Mit der Symphonie Nr. 1 D-Dur von Gustav Mahler hatten Honeck und Orchester dann ein fast einstündiges Werk aufgelegt. Das ab dem Dreikaiserjahr entstandene Werk bot dem Ensemble reichlich Gelegenheit, seine enormen Qualitäten herauszustellen. Und davon wurden reichlich gezeigt.
Honeck hatte für das Werk eine sehr eigenhändige Lesart einstudiert, bei der vor allem zu allen zeitlich variierenden Komponenten noch besonders ausgeprägte eigene kamen, die den Fluss einige Male abstoppten. Hier und da mochte man das als besonders aufmerksame Interpretation akzeptieren und auch als passend hören, aber in der Häufung und Intensität zerlegte es das Werk dann in einzelne Preziosen, für den Ablauf stellt es sich dann aber eher preziös dar. Honeck und Orchester vermittelten so unzählige exzellente Augenblicke, in denen amerikanische Präzision und europäische Interpretation Synergien hebend verschmolzen, aber vielfach als Einzelbilder belichtet, nicht als Film. Erst im vierten Satz boten sie kraftvolle Entwicklungen bis hin zu den stehenden Hörnern, die dann noch einmal einen kleinen dynamischen Aufsatz liefern konnten.

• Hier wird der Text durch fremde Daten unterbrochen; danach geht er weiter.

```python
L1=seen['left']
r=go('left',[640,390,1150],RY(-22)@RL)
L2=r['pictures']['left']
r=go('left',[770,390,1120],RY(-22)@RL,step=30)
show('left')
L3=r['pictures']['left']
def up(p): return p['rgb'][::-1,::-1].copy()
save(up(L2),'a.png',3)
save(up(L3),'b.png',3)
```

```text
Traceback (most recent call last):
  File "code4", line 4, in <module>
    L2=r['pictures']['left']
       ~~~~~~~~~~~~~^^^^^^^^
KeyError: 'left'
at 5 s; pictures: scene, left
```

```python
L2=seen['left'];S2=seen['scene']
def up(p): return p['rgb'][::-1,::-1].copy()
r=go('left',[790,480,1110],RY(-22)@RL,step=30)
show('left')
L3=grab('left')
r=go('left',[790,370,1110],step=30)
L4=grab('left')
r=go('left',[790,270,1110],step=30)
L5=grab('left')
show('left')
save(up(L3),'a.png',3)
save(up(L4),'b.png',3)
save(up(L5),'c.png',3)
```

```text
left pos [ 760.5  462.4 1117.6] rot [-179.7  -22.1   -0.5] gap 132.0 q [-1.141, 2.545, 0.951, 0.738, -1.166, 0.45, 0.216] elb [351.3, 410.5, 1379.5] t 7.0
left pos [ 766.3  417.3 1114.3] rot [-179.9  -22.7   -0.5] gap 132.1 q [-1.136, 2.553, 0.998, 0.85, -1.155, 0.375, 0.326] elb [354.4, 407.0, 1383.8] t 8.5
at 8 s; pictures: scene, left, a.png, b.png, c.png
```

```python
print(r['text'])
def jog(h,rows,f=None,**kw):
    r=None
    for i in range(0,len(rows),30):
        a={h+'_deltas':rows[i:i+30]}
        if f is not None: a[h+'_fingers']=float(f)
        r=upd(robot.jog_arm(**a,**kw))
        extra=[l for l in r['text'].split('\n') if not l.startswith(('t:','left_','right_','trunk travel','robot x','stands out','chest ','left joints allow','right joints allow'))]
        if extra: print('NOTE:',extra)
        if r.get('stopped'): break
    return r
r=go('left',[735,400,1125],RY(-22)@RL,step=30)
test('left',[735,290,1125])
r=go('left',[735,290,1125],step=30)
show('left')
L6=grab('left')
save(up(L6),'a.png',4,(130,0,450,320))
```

Beim Hören war dem Kritiker beim Mahler eine kurze Sequenz aufgefallen, die einen Hauch von Grieg verströmte. Ob dieser hervorgeholte Moment der Anlass war? Jedenfalls folgte auf die Symphonie als Zugabe von Edvard Grieg der Satz Morgenstimmung aus Peer Gynt. Hier durfte das Orchester noch einmal eine andere, mehr verträumte Qualität erklingen lassen. Und noch eine weitere Zugabe ließen sich die Besucher entlocken. Mit dem Walzer aus Der Rosenkavalier von Richard Strauss konnte das Orchester dann noch farbliche Intensität erblühen lassen. Allerdings mag man sich auch fragen, ob nach einer solchen Symphonie überhaupt noch Zugaben nötig waren.